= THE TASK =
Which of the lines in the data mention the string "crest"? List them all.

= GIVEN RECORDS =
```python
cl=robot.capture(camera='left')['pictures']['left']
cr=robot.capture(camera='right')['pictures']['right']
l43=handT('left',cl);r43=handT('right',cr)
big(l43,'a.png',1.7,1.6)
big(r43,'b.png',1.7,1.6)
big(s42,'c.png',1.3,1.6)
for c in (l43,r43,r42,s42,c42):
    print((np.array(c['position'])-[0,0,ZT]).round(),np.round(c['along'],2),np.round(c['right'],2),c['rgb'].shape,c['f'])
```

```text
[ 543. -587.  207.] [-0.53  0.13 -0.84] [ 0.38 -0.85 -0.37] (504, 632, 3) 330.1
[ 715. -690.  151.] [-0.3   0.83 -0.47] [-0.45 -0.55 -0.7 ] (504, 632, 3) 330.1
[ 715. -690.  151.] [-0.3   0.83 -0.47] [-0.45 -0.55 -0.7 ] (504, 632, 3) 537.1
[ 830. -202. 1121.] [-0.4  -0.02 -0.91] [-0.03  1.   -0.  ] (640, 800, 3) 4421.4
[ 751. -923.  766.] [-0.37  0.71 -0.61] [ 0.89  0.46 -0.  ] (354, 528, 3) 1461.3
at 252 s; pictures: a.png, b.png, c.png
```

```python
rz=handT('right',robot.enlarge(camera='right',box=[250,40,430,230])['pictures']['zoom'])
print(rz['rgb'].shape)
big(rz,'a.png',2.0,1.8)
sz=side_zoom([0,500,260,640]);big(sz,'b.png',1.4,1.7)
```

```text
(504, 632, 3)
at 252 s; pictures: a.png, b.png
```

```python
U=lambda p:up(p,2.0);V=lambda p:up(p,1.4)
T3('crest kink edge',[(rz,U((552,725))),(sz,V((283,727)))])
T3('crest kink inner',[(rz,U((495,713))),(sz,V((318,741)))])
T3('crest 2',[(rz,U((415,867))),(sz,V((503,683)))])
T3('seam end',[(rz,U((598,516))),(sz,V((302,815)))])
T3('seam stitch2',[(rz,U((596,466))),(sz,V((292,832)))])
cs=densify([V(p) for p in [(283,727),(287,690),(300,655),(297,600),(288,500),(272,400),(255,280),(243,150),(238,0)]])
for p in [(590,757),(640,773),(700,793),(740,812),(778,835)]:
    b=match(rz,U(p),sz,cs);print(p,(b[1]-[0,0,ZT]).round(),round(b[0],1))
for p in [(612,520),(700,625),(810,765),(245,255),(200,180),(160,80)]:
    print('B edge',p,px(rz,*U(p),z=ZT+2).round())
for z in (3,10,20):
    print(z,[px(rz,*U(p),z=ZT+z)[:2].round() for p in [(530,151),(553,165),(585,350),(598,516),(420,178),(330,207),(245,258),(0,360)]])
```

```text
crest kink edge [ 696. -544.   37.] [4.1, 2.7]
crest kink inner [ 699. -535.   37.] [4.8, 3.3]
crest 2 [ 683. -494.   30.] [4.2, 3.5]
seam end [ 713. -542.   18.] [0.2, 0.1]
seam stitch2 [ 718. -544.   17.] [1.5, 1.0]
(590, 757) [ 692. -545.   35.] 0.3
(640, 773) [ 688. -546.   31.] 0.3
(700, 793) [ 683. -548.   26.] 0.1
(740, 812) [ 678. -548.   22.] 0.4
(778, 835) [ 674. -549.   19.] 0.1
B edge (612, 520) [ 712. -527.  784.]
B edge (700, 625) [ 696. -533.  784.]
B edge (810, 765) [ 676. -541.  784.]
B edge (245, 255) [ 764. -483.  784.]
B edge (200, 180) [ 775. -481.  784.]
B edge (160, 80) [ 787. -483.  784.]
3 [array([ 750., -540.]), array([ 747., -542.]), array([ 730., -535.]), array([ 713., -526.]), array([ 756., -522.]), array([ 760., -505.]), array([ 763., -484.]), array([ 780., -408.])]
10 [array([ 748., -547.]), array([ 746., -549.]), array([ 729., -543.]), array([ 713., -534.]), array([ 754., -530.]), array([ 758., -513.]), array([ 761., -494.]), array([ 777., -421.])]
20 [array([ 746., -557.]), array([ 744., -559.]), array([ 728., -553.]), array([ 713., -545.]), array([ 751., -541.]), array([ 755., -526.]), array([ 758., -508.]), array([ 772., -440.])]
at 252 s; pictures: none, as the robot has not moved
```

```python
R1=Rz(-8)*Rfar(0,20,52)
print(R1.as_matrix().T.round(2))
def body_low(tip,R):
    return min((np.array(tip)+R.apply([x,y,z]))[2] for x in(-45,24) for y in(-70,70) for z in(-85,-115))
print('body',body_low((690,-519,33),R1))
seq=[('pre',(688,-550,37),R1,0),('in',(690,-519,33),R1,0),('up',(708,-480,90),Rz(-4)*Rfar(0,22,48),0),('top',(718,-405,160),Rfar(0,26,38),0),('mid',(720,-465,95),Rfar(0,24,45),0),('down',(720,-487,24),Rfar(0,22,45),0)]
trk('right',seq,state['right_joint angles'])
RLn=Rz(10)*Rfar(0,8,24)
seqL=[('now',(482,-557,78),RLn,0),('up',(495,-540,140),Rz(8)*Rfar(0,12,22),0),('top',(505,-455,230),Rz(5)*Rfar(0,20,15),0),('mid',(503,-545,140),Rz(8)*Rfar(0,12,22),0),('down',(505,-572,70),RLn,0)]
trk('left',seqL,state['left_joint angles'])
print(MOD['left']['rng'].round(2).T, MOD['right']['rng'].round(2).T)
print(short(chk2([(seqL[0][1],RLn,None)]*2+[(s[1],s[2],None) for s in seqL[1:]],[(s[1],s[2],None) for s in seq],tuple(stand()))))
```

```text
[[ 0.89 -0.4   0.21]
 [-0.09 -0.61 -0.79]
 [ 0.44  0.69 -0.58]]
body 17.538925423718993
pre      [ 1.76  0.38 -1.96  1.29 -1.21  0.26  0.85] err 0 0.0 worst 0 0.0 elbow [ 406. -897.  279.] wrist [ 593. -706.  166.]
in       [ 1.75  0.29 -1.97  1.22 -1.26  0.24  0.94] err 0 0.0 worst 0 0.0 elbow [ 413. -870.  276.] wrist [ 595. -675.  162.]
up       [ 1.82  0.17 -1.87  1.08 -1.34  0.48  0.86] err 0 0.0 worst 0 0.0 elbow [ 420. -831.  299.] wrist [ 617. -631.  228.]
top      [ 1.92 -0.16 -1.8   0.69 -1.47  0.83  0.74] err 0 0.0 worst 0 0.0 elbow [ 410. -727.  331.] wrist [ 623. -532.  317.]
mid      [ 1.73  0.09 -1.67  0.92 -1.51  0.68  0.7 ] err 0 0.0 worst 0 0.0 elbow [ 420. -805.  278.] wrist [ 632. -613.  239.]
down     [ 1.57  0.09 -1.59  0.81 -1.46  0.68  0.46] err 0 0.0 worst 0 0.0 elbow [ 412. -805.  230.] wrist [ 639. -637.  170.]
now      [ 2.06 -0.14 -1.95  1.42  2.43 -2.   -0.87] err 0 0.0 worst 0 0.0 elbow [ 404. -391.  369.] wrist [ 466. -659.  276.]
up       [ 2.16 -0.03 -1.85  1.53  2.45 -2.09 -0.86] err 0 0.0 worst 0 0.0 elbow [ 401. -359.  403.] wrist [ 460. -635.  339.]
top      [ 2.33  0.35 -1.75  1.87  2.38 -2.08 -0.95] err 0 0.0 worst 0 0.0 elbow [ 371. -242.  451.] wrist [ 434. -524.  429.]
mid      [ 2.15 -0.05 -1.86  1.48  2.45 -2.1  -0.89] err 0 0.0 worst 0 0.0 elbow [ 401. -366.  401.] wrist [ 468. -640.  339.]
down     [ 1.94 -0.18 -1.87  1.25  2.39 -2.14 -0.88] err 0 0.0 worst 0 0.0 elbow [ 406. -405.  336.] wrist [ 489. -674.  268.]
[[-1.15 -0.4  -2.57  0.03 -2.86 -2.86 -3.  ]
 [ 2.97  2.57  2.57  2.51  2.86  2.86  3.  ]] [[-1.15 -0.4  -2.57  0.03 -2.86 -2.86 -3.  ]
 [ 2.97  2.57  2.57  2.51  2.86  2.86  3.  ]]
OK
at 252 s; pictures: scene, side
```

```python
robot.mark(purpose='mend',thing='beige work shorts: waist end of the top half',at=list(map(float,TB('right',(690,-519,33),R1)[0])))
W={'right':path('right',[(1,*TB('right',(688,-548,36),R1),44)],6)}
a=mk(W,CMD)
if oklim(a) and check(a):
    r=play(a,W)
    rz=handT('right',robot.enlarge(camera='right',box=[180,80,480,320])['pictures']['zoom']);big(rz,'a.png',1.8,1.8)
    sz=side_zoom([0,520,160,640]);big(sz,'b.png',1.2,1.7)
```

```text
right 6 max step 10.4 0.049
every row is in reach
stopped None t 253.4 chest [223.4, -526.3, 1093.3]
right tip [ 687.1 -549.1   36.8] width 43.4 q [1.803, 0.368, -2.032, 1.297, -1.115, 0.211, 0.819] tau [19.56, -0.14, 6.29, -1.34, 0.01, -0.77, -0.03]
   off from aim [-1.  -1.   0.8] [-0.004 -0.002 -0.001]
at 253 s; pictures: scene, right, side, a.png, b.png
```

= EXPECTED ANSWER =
T3('crest kink edge',[(rz,U((552,725))),(sz,V((283,727)))])
T3('crest kink inner',[(rz,U((495,713))),(sz,V((318,741)))])
T3('crest 2',[(rz,U((415,867))),(sz,V((503,683)))])
crest kink edge [ 696. -544.   37.] [4.1, 2.7]
crest kink inner [ 699. -535.   37.] [4.8, 3.3]
crest 2 [ 683. -494.   30.] [4.2, 3.5]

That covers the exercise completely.